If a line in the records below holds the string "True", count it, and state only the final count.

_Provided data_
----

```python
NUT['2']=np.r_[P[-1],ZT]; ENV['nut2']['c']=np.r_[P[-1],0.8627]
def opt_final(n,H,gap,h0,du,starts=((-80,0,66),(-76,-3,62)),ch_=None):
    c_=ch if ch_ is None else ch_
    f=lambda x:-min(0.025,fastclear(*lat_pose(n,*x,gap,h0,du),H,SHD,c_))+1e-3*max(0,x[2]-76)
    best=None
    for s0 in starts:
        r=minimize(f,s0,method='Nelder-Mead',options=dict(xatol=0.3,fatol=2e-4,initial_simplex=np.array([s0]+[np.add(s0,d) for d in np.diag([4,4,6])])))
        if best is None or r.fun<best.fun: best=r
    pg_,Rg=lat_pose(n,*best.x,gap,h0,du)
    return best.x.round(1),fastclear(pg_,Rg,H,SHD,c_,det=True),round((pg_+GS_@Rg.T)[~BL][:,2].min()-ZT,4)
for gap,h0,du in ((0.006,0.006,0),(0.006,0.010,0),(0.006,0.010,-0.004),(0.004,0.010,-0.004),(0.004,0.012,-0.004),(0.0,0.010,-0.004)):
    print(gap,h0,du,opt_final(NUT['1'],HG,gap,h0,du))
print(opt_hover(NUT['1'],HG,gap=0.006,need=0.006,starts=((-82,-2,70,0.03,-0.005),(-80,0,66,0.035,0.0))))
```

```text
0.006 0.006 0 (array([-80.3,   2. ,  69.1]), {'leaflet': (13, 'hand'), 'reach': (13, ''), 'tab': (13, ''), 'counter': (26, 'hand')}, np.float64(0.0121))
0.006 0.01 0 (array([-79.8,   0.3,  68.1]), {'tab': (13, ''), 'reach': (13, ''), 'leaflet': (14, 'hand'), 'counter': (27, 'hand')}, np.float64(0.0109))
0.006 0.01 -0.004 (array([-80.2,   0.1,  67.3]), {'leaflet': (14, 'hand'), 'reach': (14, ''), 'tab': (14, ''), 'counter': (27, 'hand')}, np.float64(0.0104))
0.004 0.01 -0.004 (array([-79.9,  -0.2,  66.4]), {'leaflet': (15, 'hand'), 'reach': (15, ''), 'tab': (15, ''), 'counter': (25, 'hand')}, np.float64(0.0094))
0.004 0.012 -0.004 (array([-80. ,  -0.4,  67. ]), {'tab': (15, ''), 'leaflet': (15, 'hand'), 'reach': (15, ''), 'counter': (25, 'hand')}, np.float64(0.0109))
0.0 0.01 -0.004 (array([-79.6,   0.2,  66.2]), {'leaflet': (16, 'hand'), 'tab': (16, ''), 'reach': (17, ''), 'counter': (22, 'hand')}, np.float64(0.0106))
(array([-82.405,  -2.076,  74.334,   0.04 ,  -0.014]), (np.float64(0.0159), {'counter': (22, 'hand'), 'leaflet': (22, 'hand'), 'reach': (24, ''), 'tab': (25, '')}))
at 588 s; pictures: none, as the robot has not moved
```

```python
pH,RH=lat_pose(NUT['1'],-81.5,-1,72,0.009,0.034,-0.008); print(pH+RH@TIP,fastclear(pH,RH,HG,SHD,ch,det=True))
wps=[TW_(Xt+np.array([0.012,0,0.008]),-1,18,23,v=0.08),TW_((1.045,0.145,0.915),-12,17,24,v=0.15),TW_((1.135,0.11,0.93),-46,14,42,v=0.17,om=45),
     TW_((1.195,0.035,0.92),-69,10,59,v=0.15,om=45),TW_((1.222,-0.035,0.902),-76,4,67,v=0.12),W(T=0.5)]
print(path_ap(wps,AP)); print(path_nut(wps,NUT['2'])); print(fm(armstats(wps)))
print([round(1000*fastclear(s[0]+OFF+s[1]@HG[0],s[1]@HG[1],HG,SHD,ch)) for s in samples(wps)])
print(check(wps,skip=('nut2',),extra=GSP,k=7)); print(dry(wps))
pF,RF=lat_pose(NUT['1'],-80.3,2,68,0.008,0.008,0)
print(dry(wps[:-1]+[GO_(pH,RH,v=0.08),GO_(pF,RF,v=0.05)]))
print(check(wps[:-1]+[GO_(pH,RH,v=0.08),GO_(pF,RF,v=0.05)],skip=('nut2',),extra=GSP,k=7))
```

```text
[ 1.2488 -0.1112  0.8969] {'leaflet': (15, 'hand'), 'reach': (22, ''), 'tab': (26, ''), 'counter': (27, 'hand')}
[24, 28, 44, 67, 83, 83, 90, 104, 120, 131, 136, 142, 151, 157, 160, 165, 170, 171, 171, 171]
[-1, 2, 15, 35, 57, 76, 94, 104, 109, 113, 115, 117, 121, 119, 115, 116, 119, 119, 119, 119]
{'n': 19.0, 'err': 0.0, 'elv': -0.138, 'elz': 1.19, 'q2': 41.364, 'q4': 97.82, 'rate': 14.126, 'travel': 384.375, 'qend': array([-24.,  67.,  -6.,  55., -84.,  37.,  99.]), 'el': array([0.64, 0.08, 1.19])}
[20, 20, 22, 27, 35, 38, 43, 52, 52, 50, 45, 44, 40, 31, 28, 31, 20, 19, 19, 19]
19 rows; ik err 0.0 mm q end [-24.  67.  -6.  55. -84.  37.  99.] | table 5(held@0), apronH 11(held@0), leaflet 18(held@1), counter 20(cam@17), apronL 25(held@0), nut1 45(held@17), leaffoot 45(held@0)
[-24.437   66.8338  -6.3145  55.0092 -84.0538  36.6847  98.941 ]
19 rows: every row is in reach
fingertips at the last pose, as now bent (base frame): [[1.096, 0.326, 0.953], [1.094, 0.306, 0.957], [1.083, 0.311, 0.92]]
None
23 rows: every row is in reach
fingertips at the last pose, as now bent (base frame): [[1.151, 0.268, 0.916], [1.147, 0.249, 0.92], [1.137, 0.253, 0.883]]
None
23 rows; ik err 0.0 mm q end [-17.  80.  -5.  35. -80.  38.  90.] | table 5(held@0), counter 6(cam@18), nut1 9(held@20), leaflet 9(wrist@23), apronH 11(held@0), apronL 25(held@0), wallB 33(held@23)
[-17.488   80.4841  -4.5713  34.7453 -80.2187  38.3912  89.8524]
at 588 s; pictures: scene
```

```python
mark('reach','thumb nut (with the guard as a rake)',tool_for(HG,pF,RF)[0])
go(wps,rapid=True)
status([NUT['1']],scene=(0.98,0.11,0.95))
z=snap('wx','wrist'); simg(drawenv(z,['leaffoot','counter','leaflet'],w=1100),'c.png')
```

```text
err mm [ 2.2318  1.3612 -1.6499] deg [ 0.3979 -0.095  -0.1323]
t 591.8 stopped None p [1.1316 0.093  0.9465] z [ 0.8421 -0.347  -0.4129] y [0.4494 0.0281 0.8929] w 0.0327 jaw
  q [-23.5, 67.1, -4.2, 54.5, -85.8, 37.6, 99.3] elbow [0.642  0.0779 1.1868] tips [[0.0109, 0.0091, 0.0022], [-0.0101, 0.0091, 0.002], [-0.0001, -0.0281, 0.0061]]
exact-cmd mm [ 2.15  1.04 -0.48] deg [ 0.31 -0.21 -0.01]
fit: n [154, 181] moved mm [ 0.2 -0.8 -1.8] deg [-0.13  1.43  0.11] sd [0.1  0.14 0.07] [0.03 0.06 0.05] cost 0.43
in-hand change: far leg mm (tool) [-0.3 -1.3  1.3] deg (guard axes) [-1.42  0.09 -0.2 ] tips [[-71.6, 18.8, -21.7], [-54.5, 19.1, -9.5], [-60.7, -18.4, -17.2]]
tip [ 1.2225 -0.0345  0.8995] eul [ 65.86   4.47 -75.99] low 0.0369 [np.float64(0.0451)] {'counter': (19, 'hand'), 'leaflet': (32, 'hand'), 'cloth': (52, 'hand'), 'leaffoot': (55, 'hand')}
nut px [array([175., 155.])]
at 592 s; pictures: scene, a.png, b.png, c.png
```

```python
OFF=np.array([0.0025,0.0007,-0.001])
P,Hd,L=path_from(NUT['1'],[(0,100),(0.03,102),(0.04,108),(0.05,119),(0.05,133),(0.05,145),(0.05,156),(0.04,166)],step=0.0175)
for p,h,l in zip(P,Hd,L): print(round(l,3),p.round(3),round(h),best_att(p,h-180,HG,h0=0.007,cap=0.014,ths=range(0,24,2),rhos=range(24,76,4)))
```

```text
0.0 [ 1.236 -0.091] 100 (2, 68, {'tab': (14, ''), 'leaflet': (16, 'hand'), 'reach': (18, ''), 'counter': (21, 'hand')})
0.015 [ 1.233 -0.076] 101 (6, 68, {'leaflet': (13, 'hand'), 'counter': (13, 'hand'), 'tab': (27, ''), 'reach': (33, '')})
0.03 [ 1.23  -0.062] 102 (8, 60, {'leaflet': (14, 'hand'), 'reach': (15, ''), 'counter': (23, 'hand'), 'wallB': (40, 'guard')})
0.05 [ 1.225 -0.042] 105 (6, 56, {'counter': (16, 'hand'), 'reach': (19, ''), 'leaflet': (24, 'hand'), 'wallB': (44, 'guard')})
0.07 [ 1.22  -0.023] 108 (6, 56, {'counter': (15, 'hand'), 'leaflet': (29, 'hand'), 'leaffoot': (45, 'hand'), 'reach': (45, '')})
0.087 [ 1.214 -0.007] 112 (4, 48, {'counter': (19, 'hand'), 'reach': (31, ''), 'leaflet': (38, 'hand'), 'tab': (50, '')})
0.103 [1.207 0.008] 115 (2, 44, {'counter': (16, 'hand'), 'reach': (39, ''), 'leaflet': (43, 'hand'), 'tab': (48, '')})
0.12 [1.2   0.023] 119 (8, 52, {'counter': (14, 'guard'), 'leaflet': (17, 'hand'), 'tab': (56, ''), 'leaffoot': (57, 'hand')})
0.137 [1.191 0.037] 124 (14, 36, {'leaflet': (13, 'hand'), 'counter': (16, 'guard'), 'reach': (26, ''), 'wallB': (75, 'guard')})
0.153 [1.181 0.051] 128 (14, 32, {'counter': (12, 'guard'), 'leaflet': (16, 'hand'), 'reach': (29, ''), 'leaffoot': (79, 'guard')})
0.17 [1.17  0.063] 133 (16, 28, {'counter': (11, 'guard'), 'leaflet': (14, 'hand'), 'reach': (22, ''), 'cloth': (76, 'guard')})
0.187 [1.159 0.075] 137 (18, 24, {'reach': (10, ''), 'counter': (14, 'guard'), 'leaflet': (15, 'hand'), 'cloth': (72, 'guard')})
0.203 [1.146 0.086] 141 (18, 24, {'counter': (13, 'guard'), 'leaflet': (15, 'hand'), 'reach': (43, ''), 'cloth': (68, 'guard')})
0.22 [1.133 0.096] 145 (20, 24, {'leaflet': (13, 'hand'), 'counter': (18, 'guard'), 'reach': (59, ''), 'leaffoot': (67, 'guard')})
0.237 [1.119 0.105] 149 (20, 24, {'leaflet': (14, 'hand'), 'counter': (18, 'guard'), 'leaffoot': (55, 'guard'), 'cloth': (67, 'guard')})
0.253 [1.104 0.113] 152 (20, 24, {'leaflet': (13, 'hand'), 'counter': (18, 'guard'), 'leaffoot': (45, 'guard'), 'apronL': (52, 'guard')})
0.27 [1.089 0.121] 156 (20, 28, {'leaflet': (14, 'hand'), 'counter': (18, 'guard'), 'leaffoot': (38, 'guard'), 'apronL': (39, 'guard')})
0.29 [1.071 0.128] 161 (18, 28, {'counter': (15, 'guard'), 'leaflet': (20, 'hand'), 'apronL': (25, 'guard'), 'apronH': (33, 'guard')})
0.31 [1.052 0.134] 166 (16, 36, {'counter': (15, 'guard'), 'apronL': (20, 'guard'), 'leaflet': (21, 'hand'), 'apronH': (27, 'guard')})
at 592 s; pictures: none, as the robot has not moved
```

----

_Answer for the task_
3